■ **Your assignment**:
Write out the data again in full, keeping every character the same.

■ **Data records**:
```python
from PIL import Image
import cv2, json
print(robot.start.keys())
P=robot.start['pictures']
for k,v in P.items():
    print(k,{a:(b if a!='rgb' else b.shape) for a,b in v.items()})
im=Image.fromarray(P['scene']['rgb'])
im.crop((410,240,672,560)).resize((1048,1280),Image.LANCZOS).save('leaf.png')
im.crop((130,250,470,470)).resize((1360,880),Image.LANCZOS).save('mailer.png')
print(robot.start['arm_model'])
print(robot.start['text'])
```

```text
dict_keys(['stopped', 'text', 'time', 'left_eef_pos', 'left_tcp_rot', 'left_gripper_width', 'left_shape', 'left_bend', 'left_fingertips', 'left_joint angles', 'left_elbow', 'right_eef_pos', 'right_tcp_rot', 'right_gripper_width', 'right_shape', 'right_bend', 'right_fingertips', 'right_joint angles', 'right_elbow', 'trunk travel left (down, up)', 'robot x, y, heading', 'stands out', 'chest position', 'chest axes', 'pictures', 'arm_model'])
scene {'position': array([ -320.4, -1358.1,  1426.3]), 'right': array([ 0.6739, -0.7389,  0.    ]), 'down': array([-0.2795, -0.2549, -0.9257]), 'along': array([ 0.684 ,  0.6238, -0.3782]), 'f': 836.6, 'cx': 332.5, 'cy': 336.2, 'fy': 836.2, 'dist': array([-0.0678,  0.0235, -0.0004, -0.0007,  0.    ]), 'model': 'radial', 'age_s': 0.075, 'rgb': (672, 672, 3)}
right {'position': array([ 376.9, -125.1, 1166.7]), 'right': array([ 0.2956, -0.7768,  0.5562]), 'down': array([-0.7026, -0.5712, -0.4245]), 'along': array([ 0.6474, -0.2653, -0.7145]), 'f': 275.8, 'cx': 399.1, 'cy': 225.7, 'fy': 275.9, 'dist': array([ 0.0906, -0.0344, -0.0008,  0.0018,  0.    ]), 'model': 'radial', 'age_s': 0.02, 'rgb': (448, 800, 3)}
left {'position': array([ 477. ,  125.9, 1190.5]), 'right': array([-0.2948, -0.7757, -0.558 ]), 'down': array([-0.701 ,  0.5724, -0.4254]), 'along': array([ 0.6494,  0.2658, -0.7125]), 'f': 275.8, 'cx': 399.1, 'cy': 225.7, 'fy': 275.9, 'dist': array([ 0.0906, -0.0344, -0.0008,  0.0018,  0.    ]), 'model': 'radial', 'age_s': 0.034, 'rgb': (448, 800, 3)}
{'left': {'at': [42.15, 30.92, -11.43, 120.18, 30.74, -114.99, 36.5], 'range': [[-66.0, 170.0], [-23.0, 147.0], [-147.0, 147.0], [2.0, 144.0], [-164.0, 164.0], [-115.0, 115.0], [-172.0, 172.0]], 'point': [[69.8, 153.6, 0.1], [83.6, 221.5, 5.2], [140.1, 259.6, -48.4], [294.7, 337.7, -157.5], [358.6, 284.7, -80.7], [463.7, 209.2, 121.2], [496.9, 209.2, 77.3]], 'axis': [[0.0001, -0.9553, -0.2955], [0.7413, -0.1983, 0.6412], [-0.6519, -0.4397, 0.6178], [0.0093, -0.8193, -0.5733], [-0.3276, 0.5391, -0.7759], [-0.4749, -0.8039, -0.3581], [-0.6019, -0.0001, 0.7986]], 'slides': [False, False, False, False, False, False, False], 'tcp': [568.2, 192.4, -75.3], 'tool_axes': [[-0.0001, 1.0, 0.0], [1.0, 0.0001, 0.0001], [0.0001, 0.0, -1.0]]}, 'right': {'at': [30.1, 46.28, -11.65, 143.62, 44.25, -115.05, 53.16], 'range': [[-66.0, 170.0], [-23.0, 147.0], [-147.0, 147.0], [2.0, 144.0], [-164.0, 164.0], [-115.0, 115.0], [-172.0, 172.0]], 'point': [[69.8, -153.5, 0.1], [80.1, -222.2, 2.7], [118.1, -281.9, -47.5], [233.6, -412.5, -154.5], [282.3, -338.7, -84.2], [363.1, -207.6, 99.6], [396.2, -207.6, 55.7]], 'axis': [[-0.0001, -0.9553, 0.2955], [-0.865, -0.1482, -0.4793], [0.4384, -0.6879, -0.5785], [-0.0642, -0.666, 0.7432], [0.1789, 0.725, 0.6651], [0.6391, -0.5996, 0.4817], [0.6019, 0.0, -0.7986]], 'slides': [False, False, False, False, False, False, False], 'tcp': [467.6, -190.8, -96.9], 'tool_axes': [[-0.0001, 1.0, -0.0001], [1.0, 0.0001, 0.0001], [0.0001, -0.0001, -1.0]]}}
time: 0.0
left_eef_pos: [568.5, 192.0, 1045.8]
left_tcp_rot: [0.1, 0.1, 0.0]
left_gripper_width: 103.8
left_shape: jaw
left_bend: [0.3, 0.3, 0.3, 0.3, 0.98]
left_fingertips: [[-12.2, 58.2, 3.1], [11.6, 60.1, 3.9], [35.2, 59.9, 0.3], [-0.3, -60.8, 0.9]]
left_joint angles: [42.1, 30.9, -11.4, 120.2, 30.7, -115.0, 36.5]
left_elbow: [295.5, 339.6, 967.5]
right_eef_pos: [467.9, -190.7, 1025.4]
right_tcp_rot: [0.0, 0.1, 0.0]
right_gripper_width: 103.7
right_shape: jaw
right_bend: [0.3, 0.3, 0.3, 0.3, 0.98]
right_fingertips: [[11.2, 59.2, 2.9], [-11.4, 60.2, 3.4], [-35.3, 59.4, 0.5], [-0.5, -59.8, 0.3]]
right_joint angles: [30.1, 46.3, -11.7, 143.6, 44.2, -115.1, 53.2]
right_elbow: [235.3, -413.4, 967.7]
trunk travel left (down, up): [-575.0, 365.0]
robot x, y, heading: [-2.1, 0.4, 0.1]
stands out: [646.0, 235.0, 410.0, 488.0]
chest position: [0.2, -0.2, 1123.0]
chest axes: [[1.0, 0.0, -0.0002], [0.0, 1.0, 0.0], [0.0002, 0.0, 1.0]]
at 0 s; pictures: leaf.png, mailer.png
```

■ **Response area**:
```python
from PIL import Image
import cv2, json
print(robot.start.keys())
P=robot.start['pictures']
for k,v in P.items():
    print(k,{a:(b if a!='rgb' else b.shape) for a,b in v.items()})
im=Image.fromarray(P['scene']['rgb'])
im.crop((410,240,672,560)).resize((1048,1280),Image.LANCZOS).save('leaf.png')
im.crop((130,250,470,470)).resize((1360,880),Image.LANCZOS).save('mailer.png')
print(robot.start['arm_model'])
print(robot.start['text'])
```

```text
dict_keys(['stopped', 'text', 'time', 'left_eef_pos', 'left_tcp_rot', 'left_gripper_width', 'left_shape', 'left_bend', 'left_fingertips', 'left_joint angles', 'left_elbow', 'right_eef_pos', 'right_tcp_rot', 'right_gripper_width', 'right_shape', 'right_bend', 'right_fingertips', 'right_joint angles', 'right_elbow', 'trunk travel left (down, up)', 'robot x, y, heading', 'stands out', 'chest position', 'chest axes', 'pictures', 'arm_model'])
scene {'position': array([ -320.4, -1358.1,  1426.3]), 'right': array([ 0.6739, -0.7389,  0.    ]), 'down': array([-0.2795, -0.2549, -0.9257]), 'along': array([ 0.684 ,  0.6238, -0.3782]), 'f': 836.6, 'cx': 332.5, 'cy': 336.2, 'fy': 836.2, 'dist': array([-0.0678,  0.0235, -0.0004, -0.0007,  0.    ]), 'model': 'radial', 'age_s': 0.075, 'rgb': (672, 672, 3)}
right {'position': array([ 376.9, -125.1, 1166.7]), 'right': array([ 0.2956, -0.7768,  0.5562]), 'down': array([-0.7026, -0.5712, -0.4245]), 'along': array([ 0.6474, -0.2653, -0.7145]), 'f': 275.8, 'cx': 399.1, 'cy': 225.7, 'fy': 275.9, 'dist': array([ 0.0906, -0.0344, -0.0008,  0.0018,  0.    ]), 'model': 'radial', 'age_s': 0.02, 'rgb': (448, 800, 3)}
left {'position': array([ 477. ,  125.9, 1190.5]), 'right': array([-0.2948, -0.7757, -0.558 ]), 'down': array([-0.701 ,  0.5724, -0.4254]), 'along': array([ 0.6494,  0.2658, -0.7125]), 'f': 275.8, 'cx': 399.1, 'cy': 225.7, 'fy': 275.9, 'dist': array([ 0.0906, -0.0344, -0.0008,  0.0018,  0.    ]), 'model': 'radial', 'age_s': 0.034, 'rgb': (448, 800, 3)}
{'left': {'at': [42.15, 30.92, -11.43, 120.18, 30.74, -114.99, 36.5], 'range': [[-66.0, 170.0], [-23.0, 147.0], [-147.0, 147.0], [2.0, 144.0], [-164.0, 164.0], [-115.0, 115.0], [-172.0, 172.0]], 'point': [[69.8, 153.6, 0.1], [83.6, 221.5, 5.2], [140.1, 259.6, -48.4], [294.7, 337.7, -157.5], [358.6, 284.7, -80.7], [463.7, 209.2, 121.2], [496.9, 209.2, 77.3]], 'axis': [[0.0001, -0.9553, -0.2955], [0.7413, -0.1983, 0.6412], [-0.6519, -0.4397, 0.6178], [0.0093, -0.8193, -0.5733], [-0.3276, 0.5391, -0.7759], [-0.4749, -0.8039, -0.3581], [-0.6019, -0.0001, 0.7986]], 'slides': [False, False, False, False, False, False, False], 'tcp': [568.2, 192.4, -75.3], 'tool_axes': [[-0.0001, 1.0, 0.0], [1.0, 0.0001, 0.0001], [0.0001, 0.0, -1.0]]}, 'right': {'at': [30.1, 46.28, -11.65, 143.62, 44.25, -115.05, 53.16], 'range': [[-66.0, 170.0], [-23.0, 147.0], [-147.0, 147.0], [2.0, 144.0], [-164.0, 164.0], [-115.0, 115.0], [-172.0, 172.0]], 'point': [[69.8, -153.5, 0.1], [80.1, -222.2, 2.7], [118.1, -281.9, -47.5], [233.6, -412.5, -154.5], [282.3, -338.7, -84.2], [363.1, -207.6, 99.6], [396.2, -207.6, 55.7]], 'axis': [[-0.0001, -0.9553, 0.2955], [-0.865, -0.1482, -0.4793], [0.4384, -0.6879, -0.5785], [-0.0642, -0.666, 0.7432], [0.1789, 0.725, 0.6651], [0.6391, -0.5996, 0.4817], [0.6019, 0.0, -0.7986]], 'slides': [False, False, False, False, False, False, False], 'tcp': [467.6, -190.8, -96.9], 'tool_axes': [[-0.0001, 1.0, -0.0001], [1.0, 0.0001, 0.0001], [0.0001, -0.0001, -1.0]]}}
time: 0.0
left_eef_pos: [568.5, 192.0, 1045.8]
left_tcp_rot: [0.1, 0.1, 0.0]
left_gripper_width: 103.8
left_shape: jaw
left_bend: [0.3, 0.3, 0.3, 0.3, 0.98]
left_fingertips: [[-12.2, 58.2, 3.1], [11.6, 60.1, 3.9], [35.2, 59.9, 0.3], [-0.3, -60.8, 0.9]]
left_joint angles: [42.1, 30.9, -11.4, 120.2, 30.7, -115.0, 36.5]
left_elbow: [295.5, 339.6, 967.5]
right_eef_pos: [467.9, -190.7, 1025.4]
right_tcp_rot: [0.0, 0.1, 0.0]
right_gripper_width: 103.7
right_shape: jaw
right_bend: [0.3, 0.3, 0.3, 0.3, 0.98]
right_fingertips: [[11.2, 59.2, 2.9], [-11.4, 60.2, 3.4], [-35.3, 59.4, 0.5], [-0.5, -59.8, 0.3]]
right_joint angles: [30.1, 46.3, -11.7, 143.6, 44.2, -115.1, 53.2]
right_elbow: [235.3, -413.4, 967.7]
trunk travel left (down, up): [-575.0, 365.0]
robot x, y, heading: [-2.1, 0.4, 0.1]
stands out: [646.0, 235.0, 410.0, 488.0]
chest position: [0.2, -0.2, 1123.0]
chest axes: [[1.0, 0.0, -0.0002], [0.0, 1.0, 0.0], [0.0002, 0.0, 1.0]]
at 0 s; pictures: leaf.png, mailer.png
```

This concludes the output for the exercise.